We’re seeing a median TFI of 17 months with this agent, which is not what you would expect. You expect patients to have a relapse pretty quickly. I have 2 patients we have followed up for 32 months, and they haven’t experienced a relapse. They are enjoying a TFI for almost 2 years now. That is unusual in a heavily pretreated population and gives you some insight into how potent this drug might be.

When you dose someone with belantamab mafodotin, they start to develop some glaring vision difficulty. At that point, you need to interrupt dosing. An ophthalmologist then increases the dose of topical dexamethasone with close monitoring of antibody prophylaxis in the eyes and closed intraocular pressure monitoring. The eye gets better, and that allows you to re-treat the patient at a lower dose. In that manner, we were able to deliver all 16 doses for patients, and they had very good outcomes. When you have this clearly potent drug, you have to be able to manage the toxicity. As oncologists, we won’t be familiar with managing eye toxicity. Therefore, you need a close liaison and support from an ophthalmology colleague to deliver this drug well.

Is this considered a unique AE?

In terms of the drug that we’re used to dealing with, it’s unique. However, when you look at the literature, other ADCs, such as monomethyl auristatin F (MMAF), target different antigens but have the same payload and cause the same corneal toxicity. You see this across the board with the MMAF-related ADCs, but we haven’t seen it before in this space because this doesn’t exist in myeloma.

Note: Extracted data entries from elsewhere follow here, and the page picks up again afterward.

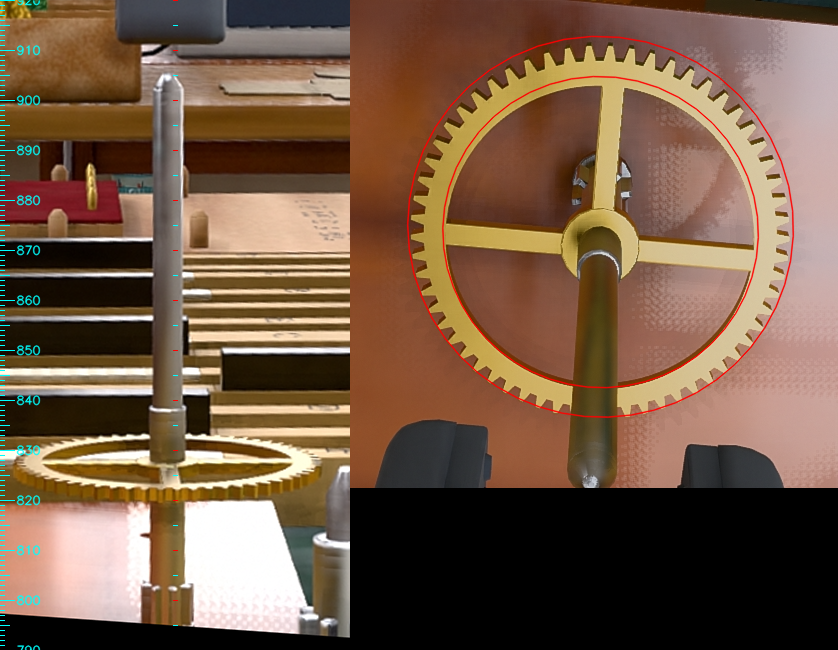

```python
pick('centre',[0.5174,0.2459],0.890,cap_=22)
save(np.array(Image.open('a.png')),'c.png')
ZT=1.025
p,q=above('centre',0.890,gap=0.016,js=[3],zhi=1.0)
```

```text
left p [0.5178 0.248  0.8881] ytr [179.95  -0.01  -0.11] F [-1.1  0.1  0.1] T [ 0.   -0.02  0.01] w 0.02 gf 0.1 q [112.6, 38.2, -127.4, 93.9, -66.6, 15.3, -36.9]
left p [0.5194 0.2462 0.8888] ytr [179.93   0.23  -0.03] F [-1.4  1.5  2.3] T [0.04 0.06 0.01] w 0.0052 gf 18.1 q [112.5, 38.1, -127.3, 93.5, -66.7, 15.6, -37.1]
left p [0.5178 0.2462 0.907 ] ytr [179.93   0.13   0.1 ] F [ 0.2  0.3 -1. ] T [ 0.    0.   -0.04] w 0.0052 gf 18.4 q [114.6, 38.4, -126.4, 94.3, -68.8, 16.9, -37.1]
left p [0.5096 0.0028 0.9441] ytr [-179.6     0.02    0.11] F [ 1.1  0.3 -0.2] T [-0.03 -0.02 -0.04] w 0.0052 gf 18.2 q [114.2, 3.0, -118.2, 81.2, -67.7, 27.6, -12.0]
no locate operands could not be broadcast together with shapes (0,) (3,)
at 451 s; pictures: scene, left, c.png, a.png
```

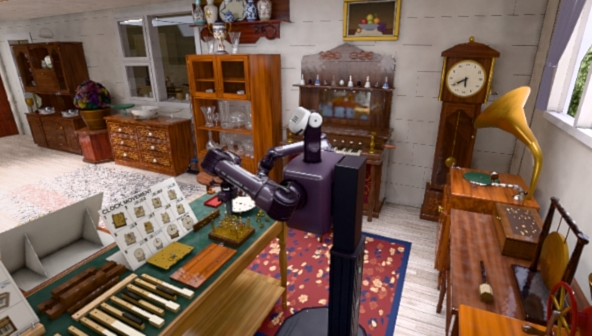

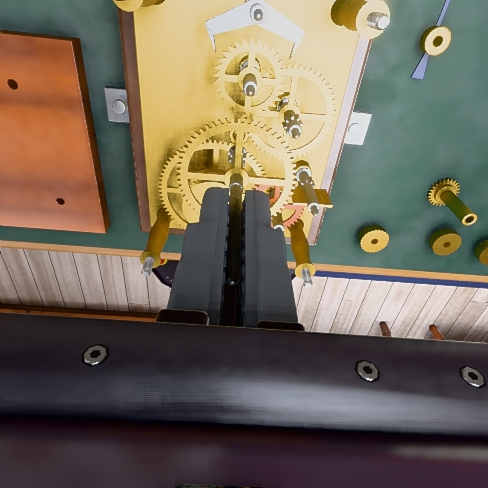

How do you hope this study will inform the myeloma field?

We’re trying to understand why this toxicity occurs and how to manage it. I’m trying to show how we dealt with the situation to help educate other clinicians so they can best manage their patients. Clearly, you can get very long and durable responses with belantamab mafodotin. All you need to do is manage this new toxicity. We’re demonstrating the way of doing it by increasing dexamethasone eye drops, having a close liaison with ophthalmology colleagues, and managing high-dose dexamethasone. By looking after your patient, you get the doses in and the patient can do well.

What is the dosing for the dexamethasone eye drops?

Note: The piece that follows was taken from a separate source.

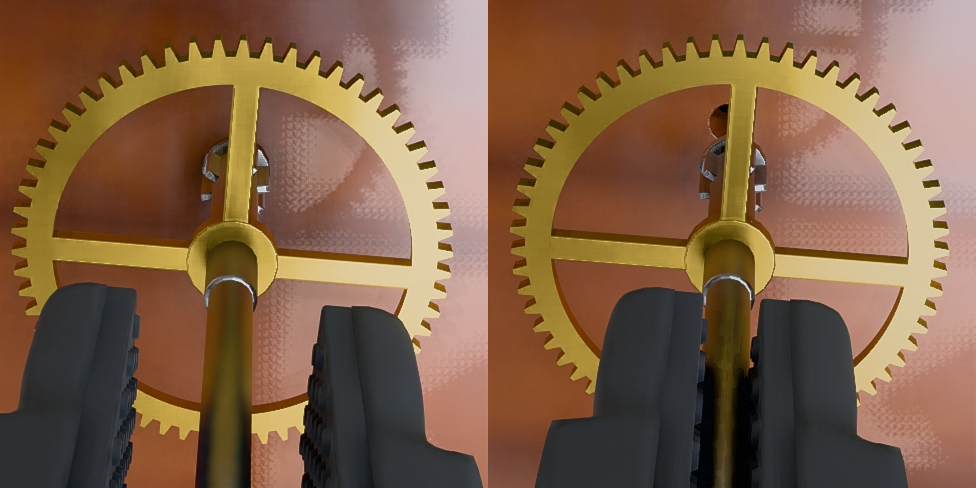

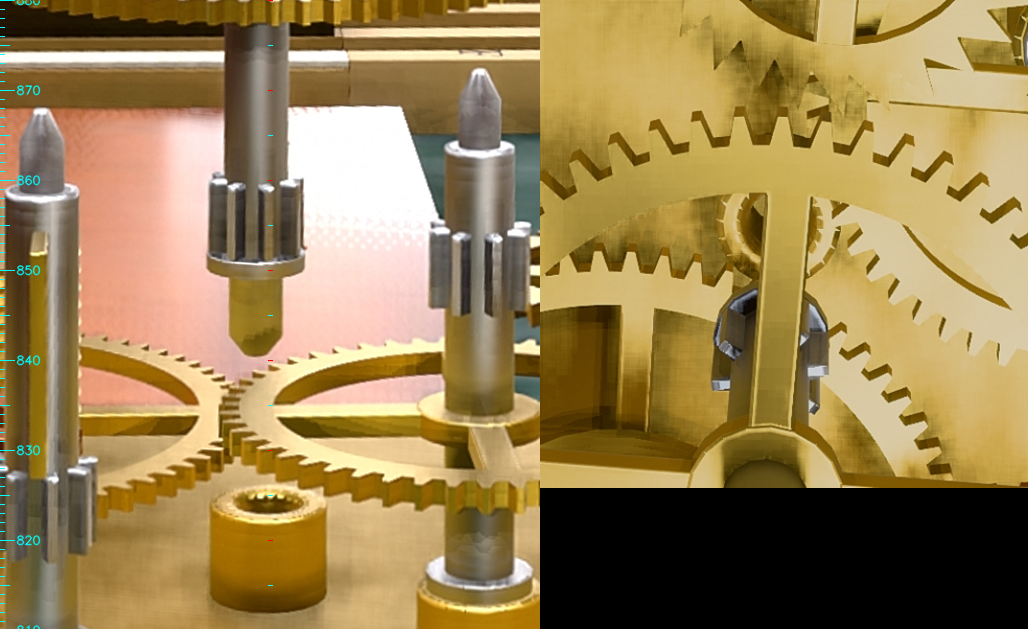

You always give prophylaxis with dexamethasone eye drops with this drug anyway. Instead, once the eye starts to experience some changes, we increase [the dosage]. Once we start to see [improvement], then we taper it down slowly. You don’t want to expose the eye to too much dexamethasone because you get raised intraocular pressures and complications. As soon as you see an improvement, you start tapering that dose down, and then you go down to 4 times daily; then you might be able to stop for a bit. Every time you administer the drug, you always have to give the eye drops 4 times daily thereafter.

What should community oncologists know regarding these treatment-related toxicities?

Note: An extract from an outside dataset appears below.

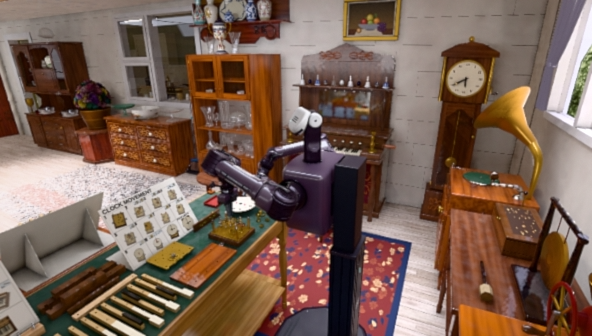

When you see these eye toxicities, you do need to administer dexamethasone eye drops. Sometimes it can take quite some time for the eyes to get better. Some of our patients didn’t drop the doses for 3 months, and patients have still continued to respond. I’m trying to provide reassurance that if you start to see this eye toxicity and you’ve got a really good response, you can potentially afford to wait for the eye to get better, and then you can redose.

Additionally, this corneal toxicity is fully reversible. In all our patients, it completely resolves after a number of months. In our hands, it took 8 months since the last dose [of belantamab mafodotin] for it to completely resolve, but it does get better.